Barcelona architect Ton Salvadó explains how a new way or organizing urban areas might lead to greener, more peaceful cities.

Photo of a man riding a bicycle in a lane reserved for cyclists.

Man riding his bike in Barcelona in an area where cars have been largely restricted.

Ana da Cunha

There's no pristine white sand and palm trees framing turquoise water on Ton Salvadó's "super-islands." When the Barcelona architect uses the term, what he's referring to instead are chunks of city, in nine-block groupings, whose interior streets are closed to cars, forming pedestrian "islands" where foot traffic is king.

The idea for super-islands first emerged when Salvadó became director of Barcelona's Urban Model, at a time when the city was embroiled by civic protests over the high price of housing. After some initial success, Salvadó, a Barcelona-native, might have the chance to revolutionize his city's pedestrian geography with 500 additional super-islands in the future.

He recently spoke at the Coruchéus Library in Lisbon to explain the theory behind super-islands, and how they might be implemented in other cities.

Where did the idea for super-islands come from?

The idea of city fragments with restricted access for automobiles is not new. In the 20th century, there were many theorists and urban planners who addressed this issue. In Barcelona, since the 1990s, theories about super-islands have been developed with a very rigid model, initially imagining them as closed-spaces. But we wanted something more adaptable and easier, and so the idea evolved.

We tried to turn around and focus the super-blocks on the issue of pacified space. We went from the idea of super-islands as physical objects to a transformation technique. This technique involves differentiating the streets where passing traffic is replaced by source and destination traffic.

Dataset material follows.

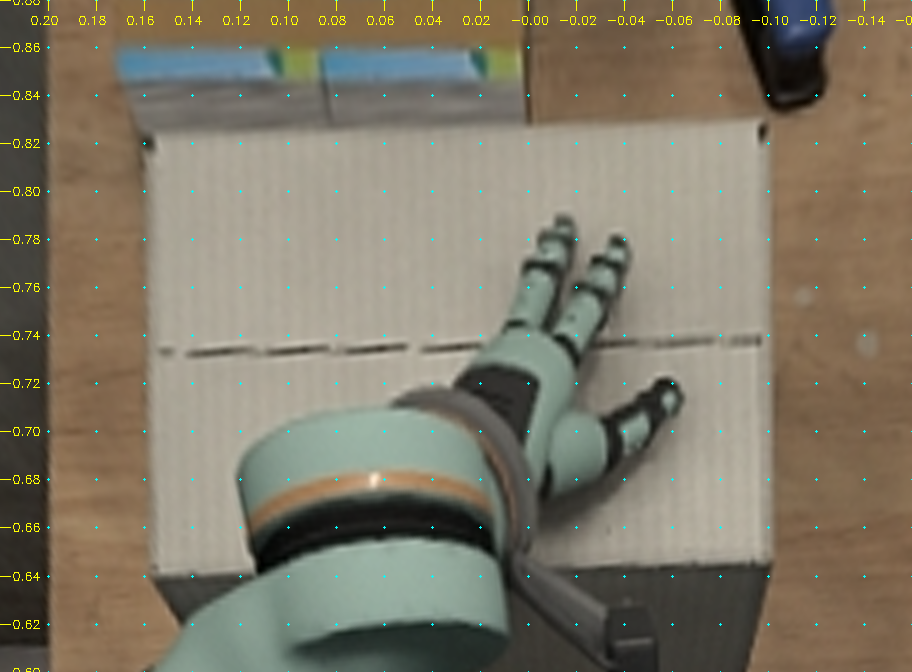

Can you describe a super-island for someone who has never seen one?

Think of a continuous street along which you could drive from one part of the city (X) to another (Y). On this street, only vehicles with either part of the city (X or Y) as their origin or destination can circulate. That's the basic concept of super-islands: only the cars of those who live there can enter. From there, I can expand public space, I can allow children to play in the street.

For example, take a street with two parking lanes and two lanes for cars. In a super-block in Barcelona, we would reduce all this to a single traffic lane, where the bicycles and cars of those who live there would pass. In this way, pedestrian space is increased, which means more green space, less pollution, less noise, and fewer accidents.

The important thing is to do a good job identifying which streets are where plazas can be created, thus multiplying the number of plazas throughout the city.

What Barcelona looks like as a "super-island"

Ajuntament de Barcelona

So residents are still allowed to circulate freely with their cars?

Yes, that's the idea. Circulation is not eliminated. We do not eliminate this right for people who live in the area.

Despite all the benefits, there's been some resistance to super-islands. Why?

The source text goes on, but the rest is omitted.